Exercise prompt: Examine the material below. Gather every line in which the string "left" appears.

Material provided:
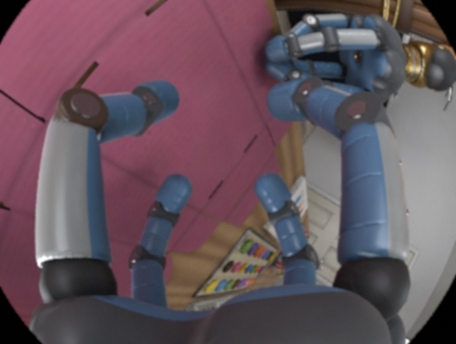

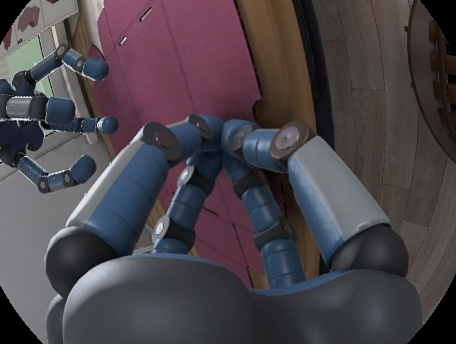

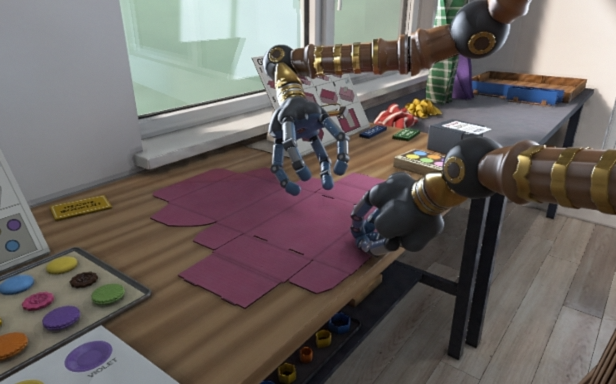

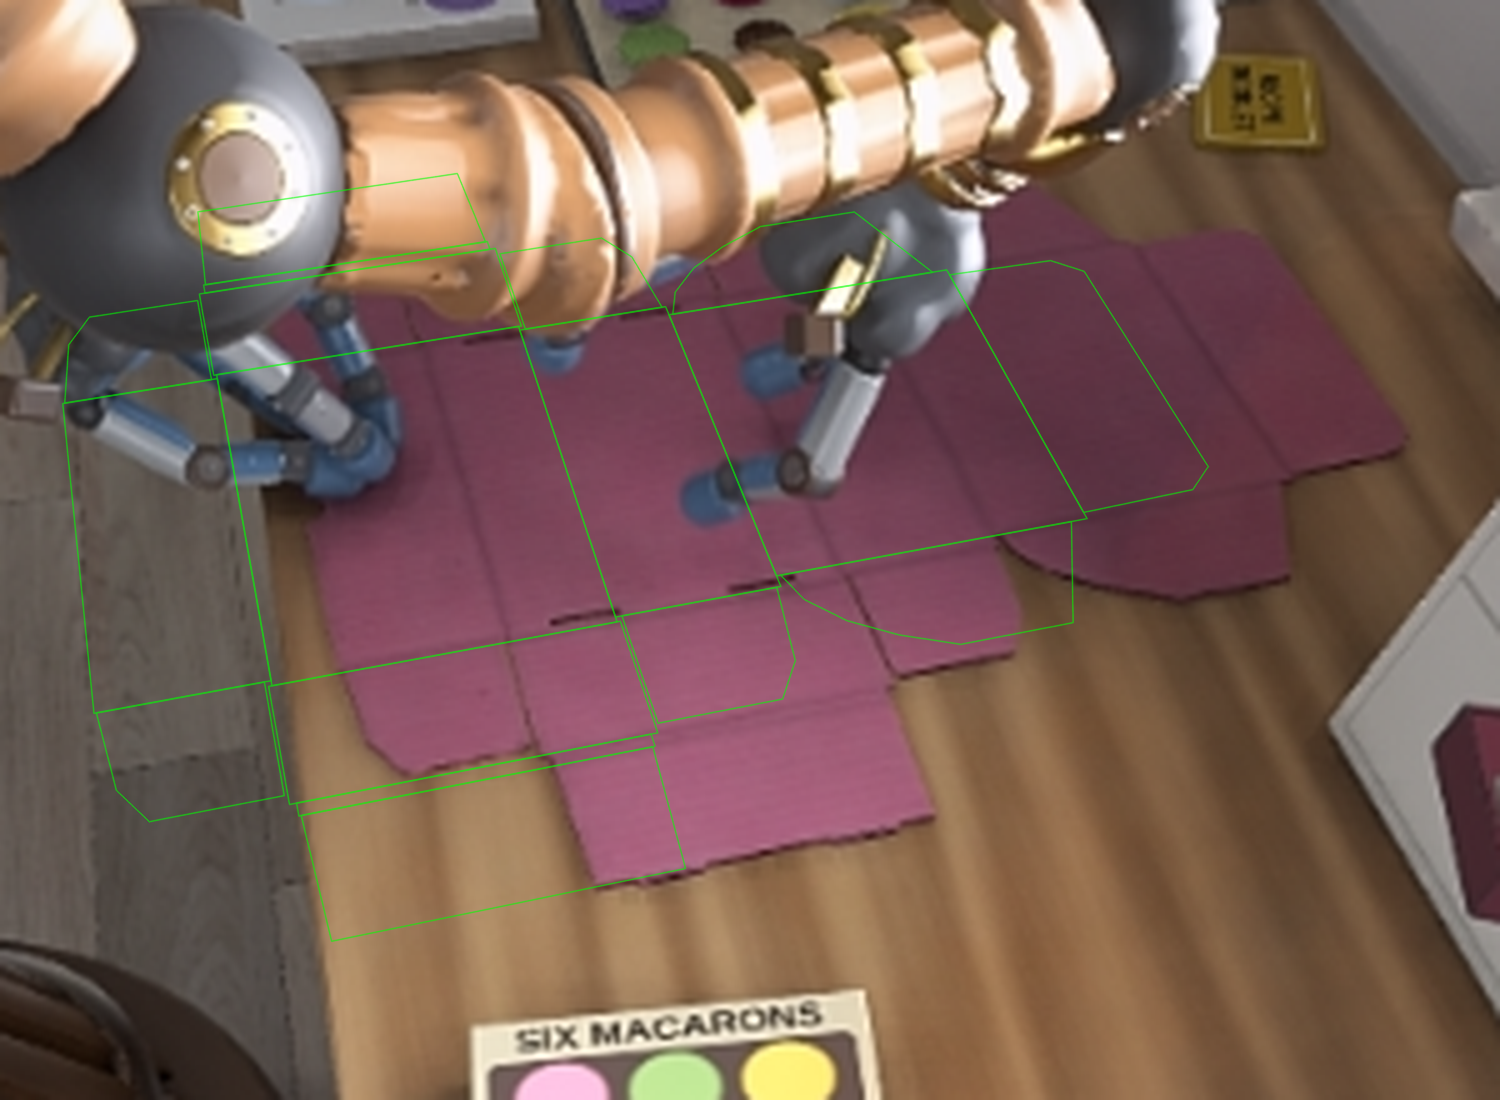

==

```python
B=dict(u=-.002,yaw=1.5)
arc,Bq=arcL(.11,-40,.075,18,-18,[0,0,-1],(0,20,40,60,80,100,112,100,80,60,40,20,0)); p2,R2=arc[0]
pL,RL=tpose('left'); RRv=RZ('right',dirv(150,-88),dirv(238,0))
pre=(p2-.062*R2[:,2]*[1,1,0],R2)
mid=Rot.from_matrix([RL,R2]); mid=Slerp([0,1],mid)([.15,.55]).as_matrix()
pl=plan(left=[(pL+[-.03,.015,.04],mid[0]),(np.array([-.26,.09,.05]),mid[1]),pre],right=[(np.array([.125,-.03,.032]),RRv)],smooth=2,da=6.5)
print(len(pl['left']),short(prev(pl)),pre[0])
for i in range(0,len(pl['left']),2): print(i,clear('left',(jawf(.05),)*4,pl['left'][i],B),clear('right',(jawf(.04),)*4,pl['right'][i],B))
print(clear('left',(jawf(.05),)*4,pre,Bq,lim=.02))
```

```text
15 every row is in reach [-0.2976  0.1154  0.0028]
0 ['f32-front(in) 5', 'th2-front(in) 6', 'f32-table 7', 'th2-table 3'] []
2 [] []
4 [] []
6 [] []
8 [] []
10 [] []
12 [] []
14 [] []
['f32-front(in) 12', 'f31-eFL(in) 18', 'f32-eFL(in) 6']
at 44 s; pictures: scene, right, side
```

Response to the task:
pL,RL=tpose('left'); RRv=RZ('right',dirv(150,-88),dirv(238,0))
pl=plan(left=[(pL+[-.03,.015,.04],mid[0]),(np.array([-.26,.09,.05]),mid[1]),pre],right=[(np.array([.125,-.03,.032]),RRv)],smooth=2,da=6.5)
print(len(pl['left']),short(prev(pl)),pre[0])
for i in range(0,len(pl['left']),2): print(i,clear('left',(jawf(.05),)*4,pl['left'][i],B),clear('right',(jawf(.04),)*4,pl['right'][i],B))
print(clear('left',(jawf(.05),)*4,pre,Bq,lim=.02))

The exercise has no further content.